Sumber: Reuters | Editor: Herlina Kartika Dewi
KONTAN.CO.ID - BEIJING. Presiden Rusia Vladimir Putin dan Presiden China Xi Jinping membahas tentang cara membangun hubungan dengan Donald Trump, prospek kesepakatan damai untuk mengakhiri perang di Ukraina, dan dukungan kuat Moskow terhadap posisi Beijing di Taiwan.
Xi dan Putin, yang berbicara selama satu jam 35 menit melalui panggilan video setelah Trump dilantik sebagai presiden AS, mengusulkan pendalaman lebih lanjut kemitraan strategis antara negara mereka yang membuat Barat khawatir.

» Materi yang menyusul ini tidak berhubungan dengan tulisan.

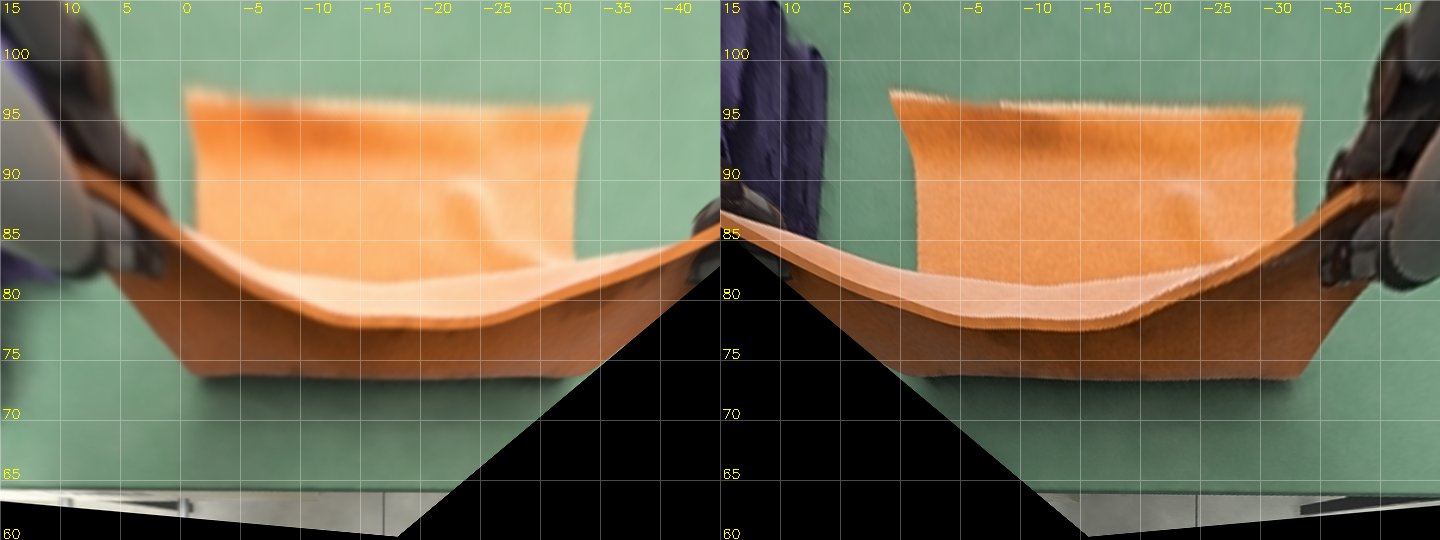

Mengutip Reuters, Selasa (21/1), China dan Rusia mendeklarasikan kemitraan tanpa batas pada Februari 2022 ketika Putin mengunjungi Beijing, beberapa hari sebelum ia mengirim puluhan ribu pasukan ke Ukraina. Putin dalam beberapa bulan terakhir menggambarkan China sebagai sekutu.
Baca Juga: Vladimir Putin Siap Berdialog dengan Donald Trump Mengenai Perang Ukraina
Putin, 72, yang berbicara dari kediamannya di Novo-Ogarevo di luar Moskow dan Xi, 71, berbicara dari Balai Agung Rakyat di Beijing, saling memanggil "sahabat karib".
Xi memberi tahu Putin tentang panggilan telepon dengan Trump pada hari Jumat tentang TikTok, perdagangan, dan Taiwan.
"Xi dan Putin telah menunjukkan kesediaan untuk membangun hubungan dengan Amerika Serikat atas dasar saling menguntungkan dan saling menghormati, jika tim Trump benar-benar menunjukkan minat dalam hal ini," kata ajudan kebijakan luar negeri Kremlin Yuri Ushakov kepada wartawan di Moskow.
"Juga dicatat dari pihak kami bahwa kami siap untuk berdialog dengan pemerintahan baru AS tentang konflik Ukraina."
Ushakov mengatakan Putin menginginkan perdamaian jangka panjang di Ukraina, bukan gencatan senjata jangka pendek, tetapi kesepakatan apa pun harus mempertimbangkan kepentingan Rusia.
Ia mengatakan, tidak ada usulan khusus untuk menelepon Trump.
Trump mengatakan dia akan bersikap keras terhadap China dan berbicara kepada Putin tentang mengakhiri perang di Ukraina.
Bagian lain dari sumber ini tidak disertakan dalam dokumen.